In the same case, the Ontario Court of Appeal later agreed that anti-prostitution laws endanger sex workers. The appeal court said prostitutes would be safer if they had the legal right to operate brothels, and hire security staff for protection. But the court also said the existing law prohibiting solicitation should remain in effect.
The case was appealed to the Supreme Court, which delivered its judgment in December 2013 — striking down all three Criminal Code provisions at issue in the Ontario case. In a unanimous decision, written by Supreme Court Chief Justice Beverley McLachlin, the court affirmed that the practice of trading sex for money is not illegal in Canada. It also said the provisions posed risks to the "health, safety and lives of prostitutes."
Specifically, the court said the prohibition against living on the avails of prostitution, although designed to target the exploitive actions of pimps, instead punishes the "legitimate drivers, managers, or bodyguards" hired by prostitutes to keep them safe. The court also said the law against solicitation, while it serves a useful purpose in dealing with the public-nuisance factor of street prostitution, creates risks for prostitutes by making it difficult for them to screen potential customers for drunkenness or violence.
The landmark decision, although hailed as a victory by certain sex trade workers, was criticized as harmful to women and society by some religious organizations and by the Elizabeth Fry Society, which assists women in the justice system. The Supreme Court said the three Criminal Code provisions would remain valid for one year, during which time Parliament could choose to introduce new laws on prostitution.

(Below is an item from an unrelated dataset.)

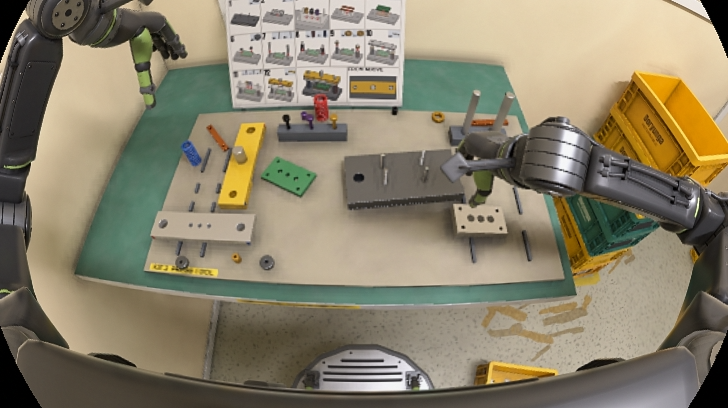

In June 2014 the government introduced Bill C-36 in Parliament. The bill, titled The Protection of Communities and Exploited Persons Act, was passed and became law in November the same year. Although trading sex for money or other needs remains legal under the new legislation, the Act makes illegal various prostitution-related activities that would have been decriminalized if Parliament had not responded to the Supreme Court's decision.
For the first time in Canadian law, the Act criminalizes the buying of sexual services, in an effort to reduce the demand for prostitution. Also for the first time in Canadian law, the Act criminalizes promotion or advertising for the sale of sexual services. Unlike the old crime of solicitation, the new law prohibits communicating anywhere in public for the buying of sex. It only prohibits the selling of sex in certain public places such as near school grounds or playgrounds.
The Act also makes it a crime to receive a financial, or what the law now calls a "material benefit," from the prostitution of others. This offence captures not only pimps who actively recruit people into prostitution, but also for example, employees at strip clubs who do not incite prostitution directly, but who know that prostitution takes place there and benefit financially from it.
In addition, the Act immunizes from prosecution anyone who sells their own sexual services, and advertises or gains a benefit from the sale of their own services, either independently or in a co-operative setting such as a brothel.
In November 2015, the new Liberal government in Ottawa said it was considering changes to the Act in response to some critics who said the new law increased the safety risks for prostitutes, for example, by making it harder for them to screen potential customers before selling their services.